Remember listening to old-time radio? I mean, physically listening — same time, same room — to the same program, same station? Chuck Schaden does. “My radio years were from about 1941 to ’49. I loved it. I’d rush home from school. We’d lie on the living room floor. Our radio was the floor-model Zenith with the flickering green eye and all the call letters printed on the dial. …One of my most vivid Sunday-afternoon memories came when I was listening to my favorite program, The Shadow, in December of 1941, when it was suddenly interrupted. Well, I didn’t care about a place called Pearl Harbor. I just wanted to hear about what was happening to Lamont Cranston. I was 7 years old.”

Chuck Schaden is now 44 years old, a graduate of Steinmetz High School and Navy Pier, husband of one and father of two, director of public relations for North West Federal Savings, and, most significantly, host of a weekly four-hour Saturday-afternoon radio program, Those Were the Days.

Schaden has been on the air since 1970, the last two years at WNIB, a classical-music station, where his is the most-listened-to program. He estimates that 40 to 50 thousand persons are tuning in Saturday after­noons. “When I started out, people would say, ‘How long is this fad gonna last?’ “Actually, at that point, I didn’t know — although I never thought it was a fad. What it is, is a nice link to the past. I really believe that people wouldn’t be listening to my program if there wasn’t a solid entertainment value. I always hope that there’ll be someone after I’m gone doing some old radio replays. They’re too good to be lost.”
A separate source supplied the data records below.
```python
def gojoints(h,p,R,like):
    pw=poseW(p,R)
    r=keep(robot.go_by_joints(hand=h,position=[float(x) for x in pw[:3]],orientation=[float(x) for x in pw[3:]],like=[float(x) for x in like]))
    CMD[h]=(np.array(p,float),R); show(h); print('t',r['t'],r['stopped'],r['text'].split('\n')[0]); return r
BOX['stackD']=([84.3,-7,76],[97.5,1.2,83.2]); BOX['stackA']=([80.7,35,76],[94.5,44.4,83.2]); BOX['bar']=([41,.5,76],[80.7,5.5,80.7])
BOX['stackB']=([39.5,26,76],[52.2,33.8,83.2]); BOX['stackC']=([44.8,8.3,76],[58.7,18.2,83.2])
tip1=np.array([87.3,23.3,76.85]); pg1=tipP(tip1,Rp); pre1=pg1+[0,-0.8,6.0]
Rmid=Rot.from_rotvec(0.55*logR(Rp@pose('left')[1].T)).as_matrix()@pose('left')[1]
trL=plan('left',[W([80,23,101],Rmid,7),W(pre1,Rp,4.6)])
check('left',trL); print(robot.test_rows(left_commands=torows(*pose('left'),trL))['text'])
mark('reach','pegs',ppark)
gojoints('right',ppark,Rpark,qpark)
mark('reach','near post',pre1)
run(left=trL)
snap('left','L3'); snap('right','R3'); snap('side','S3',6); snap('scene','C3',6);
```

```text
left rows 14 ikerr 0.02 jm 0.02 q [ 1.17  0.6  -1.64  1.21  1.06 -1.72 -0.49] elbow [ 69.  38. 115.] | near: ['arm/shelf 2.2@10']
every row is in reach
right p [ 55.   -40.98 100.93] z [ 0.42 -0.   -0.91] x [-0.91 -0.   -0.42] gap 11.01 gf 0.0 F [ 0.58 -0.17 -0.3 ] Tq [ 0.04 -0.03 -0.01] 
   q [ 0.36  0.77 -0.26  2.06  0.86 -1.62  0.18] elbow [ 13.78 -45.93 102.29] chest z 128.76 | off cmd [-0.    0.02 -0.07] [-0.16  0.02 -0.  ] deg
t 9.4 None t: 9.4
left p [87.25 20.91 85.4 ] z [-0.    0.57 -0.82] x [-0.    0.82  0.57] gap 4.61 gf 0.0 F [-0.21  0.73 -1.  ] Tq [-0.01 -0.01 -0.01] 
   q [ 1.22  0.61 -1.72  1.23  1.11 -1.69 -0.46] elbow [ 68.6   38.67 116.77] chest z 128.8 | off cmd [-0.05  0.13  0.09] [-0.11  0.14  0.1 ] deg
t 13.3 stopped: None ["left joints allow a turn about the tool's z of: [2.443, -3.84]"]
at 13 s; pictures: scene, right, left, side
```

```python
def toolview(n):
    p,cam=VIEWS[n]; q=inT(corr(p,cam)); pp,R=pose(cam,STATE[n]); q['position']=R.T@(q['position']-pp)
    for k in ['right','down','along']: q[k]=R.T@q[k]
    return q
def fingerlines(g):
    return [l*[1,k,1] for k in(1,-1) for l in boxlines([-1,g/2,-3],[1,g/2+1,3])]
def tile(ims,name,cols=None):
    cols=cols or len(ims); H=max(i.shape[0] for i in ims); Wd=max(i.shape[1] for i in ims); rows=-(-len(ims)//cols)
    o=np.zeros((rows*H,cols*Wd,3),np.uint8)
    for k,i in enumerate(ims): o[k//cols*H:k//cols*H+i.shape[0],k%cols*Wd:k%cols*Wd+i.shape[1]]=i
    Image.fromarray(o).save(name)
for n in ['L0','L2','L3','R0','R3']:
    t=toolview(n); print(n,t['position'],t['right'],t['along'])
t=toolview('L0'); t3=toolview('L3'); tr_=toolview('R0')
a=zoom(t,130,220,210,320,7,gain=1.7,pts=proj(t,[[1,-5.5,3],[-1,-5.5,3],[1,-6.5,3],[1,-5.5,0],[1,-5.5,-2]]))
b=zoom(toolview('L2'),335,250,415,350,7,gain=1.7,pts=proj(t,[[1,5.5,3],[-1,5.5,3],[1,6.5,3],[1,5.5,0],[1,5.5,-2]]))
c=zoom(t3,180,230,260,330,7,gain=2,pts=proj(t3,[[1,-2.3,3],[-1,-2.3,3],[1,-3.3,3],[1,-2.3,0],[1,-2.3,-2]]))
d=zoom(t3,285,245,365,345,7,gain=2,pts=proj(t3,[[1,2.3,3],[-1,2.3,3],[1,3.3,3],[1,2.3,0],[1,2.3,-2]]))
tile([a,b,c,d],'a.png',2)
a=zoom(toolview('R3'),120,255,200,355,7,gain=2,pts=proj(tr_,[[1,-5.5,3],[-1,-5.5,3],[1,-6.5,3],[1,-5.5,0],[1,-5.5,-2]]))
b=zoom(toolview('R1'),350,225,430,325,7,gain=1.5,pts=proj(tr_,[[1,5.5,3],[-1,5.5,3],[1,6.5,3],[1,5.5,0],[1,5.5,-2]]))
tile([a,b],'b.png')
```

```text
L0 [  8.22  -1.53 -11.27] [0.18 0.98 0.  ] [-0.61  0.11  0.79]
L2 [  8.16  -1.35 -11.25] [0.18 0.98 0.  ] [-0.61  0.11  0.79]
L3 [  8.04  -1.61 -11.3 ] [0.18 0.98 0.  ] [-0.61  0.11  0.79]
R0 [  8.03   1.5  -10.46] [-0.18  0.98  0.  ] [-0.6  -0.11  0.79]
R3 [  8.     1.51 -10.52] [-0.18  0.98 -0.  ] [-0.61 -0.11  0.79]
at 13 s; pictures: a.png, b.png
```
March 15  TV appearance: Noon Break WBBM-TV Channel 2, Chicago. Hosts Lee Phillip and Bob Wallace with guest Chuck Schaden.

April 28  Memory Movie is a double feature, “Charlie McCarthy, Detective” (1939) starring Edgar Bergen plus “The Gracie Allen Murder Case” (1939) starring Gracie Allen.

April 10  Chuck interviews actor Michael Rye in Hollywood, California.

May 5  TWTD begins a seven-week series presenting a complete 19-hour broad­cast day — from sign-on to sign-off— of station WJSV, Washington D. C. on September 21, 1939.

May 15  When Radio Was Radio, the hour-long series, resumes sporadic re-runs on WBEZ, Thursdays, 8-9 p.m.

June 2  Memory Movie double feature is “Blondie’s Lucky Day” (1946) starring Penny Singleton and Arthur Lake plus “Ellery Queen, Detective” (1940) starring Ralph Bellamy.

July 22  Chicago Sun-Times Book Review: “Radio Comedy” by Arthur Frank Wertheim, reviewed by Chuck Schaden. Excerpt:

A book about radio comedy that sells for $18.95 had better be worth the money. This one is. Whether you’re casually nostalgic about the good old days of radio or a dyed-in-the-wool fanatic (and there are plenty of us), you’ll find it interesting, informative, entertaining and endlessly fascinating. The author, a history professor, has done his homework (there are 28 pages of footnotes) and his easy-to-read style offers an excellent view of comedians on radio from the early 1930s through the late 1950s.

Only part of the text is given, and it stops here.